In Athens, the legendary lawmaker Solon is credited with having created state brothels with regulated prices. Prostitution involved both sexes differently; women of all ages and young men were prostitutes, for a predominantly male clientèle.

Prostitutes in literature

During the time of the New Comedy (of ancient Greek comedy), prostitute characters became, after the fashion of slaves, the veritable stars of the comedies. This could be for several reasons: while Old Comedy (of ancient Greek comedy) concerned itself with political subjects, New Comedy dealt with private subjects and the daily life of Athenians. Also, social conventions forbade well-born women from being seen in public; while the plays depicted outside activities. The only women who would normally be seen out in the street were logically the prostitutes.

The intrigues of the New Comedy thus often involved prostitutes. Ovid, in his Amores, states "Whil'st Slaves be false, Fathers hard, and Bauds be whorish, Whilst Harlots flatter, shall Menander flourish." (I, 15, 17–18). The courtesan could be the young girl friend of the young first star: in this case, free and virtuous, she is reduced to prostitution after having been abandoned or captured by pirates (eg. Menander's Sikyonioi). Recognized by her real parents because of trinkets left with her, she is freed and can marry. In a secondary role, she can also be the supporting actor's love interest.
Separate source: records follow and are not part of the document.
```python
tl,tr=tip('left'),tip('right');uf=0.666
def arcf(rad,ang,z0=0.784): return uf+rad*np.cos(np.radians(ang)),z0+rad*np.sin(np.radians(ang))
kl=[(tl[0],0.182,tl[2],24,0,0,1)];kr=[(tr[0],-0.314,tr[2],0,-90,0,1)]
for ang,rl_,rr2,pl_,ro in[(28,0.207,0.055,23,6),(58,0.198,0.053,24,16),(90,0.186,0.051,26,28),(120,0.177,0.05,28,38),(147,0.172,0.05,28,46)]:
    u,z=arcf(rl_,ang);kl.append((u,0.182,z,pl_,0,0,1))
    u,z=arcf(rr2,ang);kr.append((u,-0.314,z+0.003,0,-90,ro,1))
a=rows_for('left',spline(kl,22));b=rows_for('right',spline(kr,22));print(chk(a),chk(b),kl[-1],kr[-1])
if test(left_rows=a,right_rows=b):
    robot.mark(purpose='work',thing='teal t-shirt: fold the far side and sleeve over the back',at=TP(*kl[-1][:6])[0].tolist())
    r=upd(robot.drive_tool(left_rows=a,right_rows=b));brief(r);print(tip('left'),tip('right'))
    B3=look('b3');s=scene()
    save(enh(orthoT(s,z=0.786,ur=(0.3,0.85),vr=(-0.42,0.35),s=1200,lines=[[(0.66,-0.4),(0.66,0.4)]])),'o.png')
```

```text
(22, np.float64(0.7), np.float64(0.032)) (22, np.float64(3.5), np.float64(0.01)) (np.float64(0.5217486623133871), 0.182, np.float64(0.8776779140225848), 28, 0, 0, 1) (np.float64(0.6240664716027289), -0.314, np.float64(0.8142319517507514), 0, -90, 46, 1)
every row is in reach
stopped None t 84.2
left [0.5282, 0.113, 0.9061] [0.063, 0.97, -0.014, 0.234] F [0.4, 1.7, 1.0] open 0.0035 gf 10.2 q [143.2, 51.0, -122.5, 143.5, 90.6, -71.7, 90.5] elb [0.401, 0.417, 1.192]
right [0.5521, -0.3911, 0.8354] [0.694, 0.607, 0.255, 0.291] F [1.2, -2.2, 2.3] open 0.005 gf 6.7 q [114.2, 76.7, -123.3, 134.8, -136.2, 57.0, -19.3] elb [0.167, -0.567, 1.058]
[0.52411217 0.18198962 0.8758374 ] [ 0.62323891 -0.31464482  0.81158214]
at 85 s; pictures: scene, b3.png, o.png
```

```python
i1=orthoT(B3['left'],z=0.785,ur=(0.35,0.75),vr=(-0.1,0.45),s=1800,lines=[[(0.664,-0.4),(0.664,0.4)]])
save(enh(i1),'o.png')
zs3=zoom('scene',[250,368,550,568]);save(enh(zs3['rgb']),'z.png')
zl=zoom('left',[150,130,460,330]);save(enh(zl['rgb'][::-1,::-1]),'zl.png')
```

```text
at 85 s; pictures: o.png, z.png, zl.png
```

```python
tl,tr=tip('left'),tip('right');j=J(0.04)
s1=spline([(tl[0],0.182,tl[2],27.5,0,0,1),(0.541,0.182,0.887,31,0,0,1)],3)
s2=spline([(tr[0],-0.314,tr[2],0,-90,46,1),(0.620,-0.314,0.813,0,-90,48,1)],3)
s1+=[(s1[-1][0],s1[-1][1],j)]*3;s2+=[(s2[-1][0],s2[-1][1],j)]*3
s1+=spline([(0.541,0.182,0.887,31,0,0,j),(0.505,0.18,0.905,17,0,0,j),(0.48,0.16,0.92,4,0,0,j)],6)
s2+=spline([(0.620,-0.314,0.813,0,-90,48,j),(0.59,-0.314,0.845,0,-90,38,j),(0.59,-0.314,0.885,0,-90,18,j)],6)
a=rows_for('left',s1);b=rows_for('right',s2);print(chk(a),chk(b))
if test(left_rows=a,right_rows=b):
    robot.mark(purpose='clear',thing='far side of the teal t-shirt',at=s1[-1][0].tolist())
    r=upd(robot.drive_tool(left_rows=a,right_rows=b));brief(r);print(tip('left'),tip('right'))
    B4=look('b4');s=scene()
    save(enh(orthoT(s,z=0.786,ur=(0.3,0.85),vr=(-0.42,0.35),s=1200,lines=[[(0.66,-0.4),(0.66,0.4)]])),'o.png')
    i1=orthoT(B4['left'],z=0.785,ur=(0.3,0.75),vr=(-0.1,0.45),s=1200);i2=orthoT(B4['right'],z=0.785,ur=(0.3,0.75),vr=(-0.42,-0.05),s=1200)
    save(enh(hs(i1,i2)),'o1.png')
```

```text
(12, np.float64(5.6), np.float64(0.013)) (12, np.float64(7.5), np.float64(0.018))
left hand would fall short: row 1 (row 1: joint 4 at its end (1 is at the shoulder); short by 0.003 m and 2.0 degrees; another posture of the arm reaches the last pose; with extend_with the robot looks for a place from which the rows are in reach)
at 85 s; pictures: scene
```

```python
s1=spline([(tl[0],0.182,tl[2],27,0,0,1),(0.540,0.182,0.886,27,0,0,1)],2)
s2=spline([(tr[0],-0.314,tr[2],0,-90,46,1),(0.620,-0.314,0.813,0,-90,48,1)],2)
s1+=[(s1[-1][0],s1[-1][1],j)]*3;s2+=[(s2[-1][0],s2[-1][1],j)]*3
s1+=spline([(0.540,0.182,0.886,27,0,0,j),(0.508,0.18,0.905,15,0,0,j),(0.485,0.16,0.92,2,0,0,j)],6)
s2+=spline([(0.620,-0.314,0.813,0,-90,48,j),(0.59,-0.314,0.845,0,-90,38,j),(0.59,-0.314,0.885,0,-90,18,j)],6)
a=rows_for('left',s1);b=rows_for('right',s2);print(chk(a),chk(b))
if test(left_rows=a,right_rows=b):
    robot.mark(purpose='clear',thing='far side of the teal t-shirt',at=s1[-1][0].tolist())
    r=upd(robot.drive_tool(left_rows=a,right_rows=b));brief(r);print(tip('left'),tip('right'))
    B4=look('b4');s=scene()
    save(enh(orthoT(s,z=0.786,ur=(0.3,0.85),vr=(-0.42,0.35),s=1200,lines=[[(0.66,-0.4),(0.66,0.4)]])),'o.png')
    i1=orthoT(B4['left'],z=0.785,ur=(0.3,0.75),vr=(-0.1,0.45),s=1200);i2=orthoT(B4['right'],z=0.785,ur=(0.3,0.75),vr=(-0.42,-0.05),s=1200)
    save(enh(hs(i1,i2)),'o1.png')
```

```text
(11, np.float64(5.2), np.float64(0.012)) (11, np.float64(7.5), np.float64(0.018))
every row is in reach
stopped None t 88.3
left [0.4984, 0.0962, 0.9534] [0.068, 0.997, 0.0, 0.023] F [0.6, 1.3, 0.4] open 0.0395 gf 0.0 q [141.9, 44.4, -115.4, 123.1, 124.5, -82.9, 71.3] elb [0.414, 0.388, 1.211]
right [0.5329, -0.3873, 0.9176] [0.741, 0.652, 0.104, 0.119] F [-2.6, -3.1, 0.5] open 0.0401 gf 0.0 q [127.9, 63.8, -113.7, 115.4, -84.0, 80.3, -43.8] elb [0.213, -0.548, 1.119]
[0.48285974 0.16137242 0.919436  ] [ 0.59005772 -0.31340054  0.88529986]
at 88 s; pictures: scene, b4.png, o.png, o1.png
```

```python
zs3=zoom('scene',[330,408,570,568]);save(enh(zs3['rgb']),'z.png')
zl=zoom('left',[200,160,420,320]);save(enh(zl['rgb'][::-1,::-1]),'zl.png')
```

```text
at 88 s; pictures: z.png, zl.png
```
Menander also created, contrary to the traditional image of the greedy prostitute, the part of the "whore with a golden heart" in Dyskolos, where this permits a happy conclusion to the play.

Conversely, in the utopian worlds of the Greeks, there was often no place for prostitutes. In Aristophanes' play Assemblywomen, the heroine Praxagora formally bans them from the ideal city:
"Why, undoubtedly! Furthermore, I propose abolishing the whores … so that, instead of them, we may have the first-fruits of the young men. It is not meet that tricked-out slaves should rob free-born women of their pleasures. Let the courtesans be free to sleep with the slaves." (v. 716–719).
The prostitutes are obviously considered to be unfair competition. In a different genre, Plato, in the Republic, proscribed Corinthian prostitutes in the same way as Attican pastries, both being accused of introducing luxury and discord into the ideal city. The cynic Crates of Thebes, (cited by Diodorus Siculus, II, 55–60) during the Hellenistic period describes a utopian city where, following the example of Plato, prostitution is also banished.